ICE Raids Leave Broken Homes in Their Wake
WASHINGTON, Oct 29 (IPS) - Saul Merlos is an undocumented migrant from El Salvador. About two years ago, he was living and working in the southern U.S. city of New Orleans.
"One day, our employers told us we were going to get paid, but instead they sent immigration," he told IPS. "I was a witness to the raid, where they got 55 of us."3
Merlos said the raid was violent. "I was a witness that there was a pregnant woman with her daughter, but they didn't care," he said. "They yelled at her, and at all of us, that this was their country and asked us what we were doing in their country. They hit some of us, and didn't even allow me to use the restroom."
Speaking to IPS on the sidelines of a hearing at the Inter-American Commission on Human Rights (IACHR) Monday, Merlos added that the immigration officers did not read the workers their rights or inform them of what to expect from the detention process.
As momentum builds for U.S. immigration reform after months of political deadlock, a group of NGOs and immigration lawyers are warning that the U.S. system is currently leading to widespread violations of immigrants' human rights.
The accusations come as the IACHR, the region's pre-eminent rights forum, began an investigation into the issue on Monday. At that hearing, held at the 35-member Organisation of American States (OAS) headquarters in Washington, advocates questioned the rights standards used by U.S. Immigration and Customs Enforcement officers (ICE).
According to the witnesses, ICE officers may have violated immigrants' basic human rights by indefinitely separating them from their U.S. citizen children, in addition to having detained them without appropriate constitutional protections.
Family focus
At Monday's hearing, multiple advocacy groups alleged that ICE detention practices have failed to account for the human rights of parties involved when officers use what is known as their prosecutorial discretion.
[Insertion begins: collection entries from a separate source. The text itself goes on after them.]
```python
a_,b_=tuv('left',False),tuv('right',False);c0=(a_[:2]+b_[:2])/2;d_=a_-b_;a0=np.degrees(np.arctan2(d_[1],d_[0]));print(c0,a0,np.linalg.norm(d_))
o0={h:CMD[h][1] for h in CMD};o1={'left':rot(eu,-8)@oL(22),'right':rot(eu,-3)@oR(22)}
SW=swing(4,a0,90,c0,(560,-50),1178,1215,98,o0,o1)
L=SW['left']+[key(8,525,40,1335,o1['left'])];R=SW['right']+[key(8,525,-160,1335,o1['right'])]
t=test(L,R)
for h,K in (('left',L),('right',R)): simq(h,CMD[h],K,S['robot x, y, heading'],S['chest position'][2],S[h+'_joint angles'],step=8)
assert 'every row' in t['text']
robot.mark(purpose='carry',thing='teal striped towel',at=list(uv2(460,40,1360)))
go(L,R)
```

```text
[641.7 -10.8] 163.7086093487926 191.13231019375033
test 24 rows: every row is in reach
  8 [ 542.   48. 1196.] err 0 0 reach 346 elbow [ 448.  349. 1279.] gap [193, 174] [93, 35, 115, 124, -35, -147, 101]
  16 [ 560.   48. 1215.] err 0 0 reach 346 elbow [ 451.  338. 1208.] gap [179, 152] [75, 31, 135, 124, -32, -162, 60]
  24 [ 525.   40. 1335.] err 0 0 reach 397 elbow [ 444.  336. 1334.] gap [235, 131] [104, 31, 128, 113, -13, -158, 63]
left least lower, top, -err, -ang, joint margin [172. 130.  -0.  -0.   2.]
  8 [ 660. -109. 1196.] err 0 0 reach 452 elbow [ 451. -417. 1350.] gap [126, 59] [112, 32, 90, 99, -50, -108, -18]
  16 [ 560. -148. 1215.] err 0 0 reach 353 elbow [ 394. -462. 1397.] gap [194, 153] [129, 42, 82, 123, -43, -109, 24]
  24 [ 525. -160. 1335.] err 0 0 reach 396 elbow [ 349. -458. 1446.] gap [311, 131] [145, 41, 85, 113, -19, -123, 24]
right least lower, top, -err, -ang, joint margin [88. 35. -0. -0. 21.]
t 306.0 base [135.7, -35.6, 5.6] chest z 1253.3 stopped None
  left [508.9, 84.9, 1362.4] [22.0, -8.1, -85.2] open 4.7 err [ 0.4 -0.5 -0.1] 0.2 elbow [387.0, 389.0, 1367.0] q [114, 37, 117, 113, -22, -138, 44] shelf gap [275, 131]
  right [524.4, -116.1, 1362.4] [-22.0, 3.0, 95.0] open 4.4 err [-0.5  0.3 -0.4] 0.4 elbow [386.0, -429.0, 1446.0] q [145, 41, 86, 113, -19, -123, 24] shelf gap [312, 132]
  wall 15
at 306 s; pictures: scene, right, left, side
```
This refers to a federal agency's authority, in immigration cases, to decide whether to begin removal proceedings against undocumented migrants.
Saul Merlos has been in the United States for 18 years, and has a 13-year old daughter who is a U.S. citizen. A favourable exercise of prosecutorial discretion would avoid him being deported Dec. 17, 2013.
"All we want is for the U.S. government to stop this because they are separating our families," Merlos said.
The place of human rights in immigration proceedings has emerged as a key point of discussion in recent months in situations in which the children are U.S. citizens but at least one of the parents is deported because of their illegal status. Most of the time, this means that families are separated for indefinite amounts of time.
"We need to realise the serious concerns raised by the way people are being arrested and the way the U.S. government is pursuing these prosecutions." Jennifer Rosenbaum, the legal director at the New Orleans Workers' Center for Racial Justice (NOWCRJ), an advocacy group, told IPS.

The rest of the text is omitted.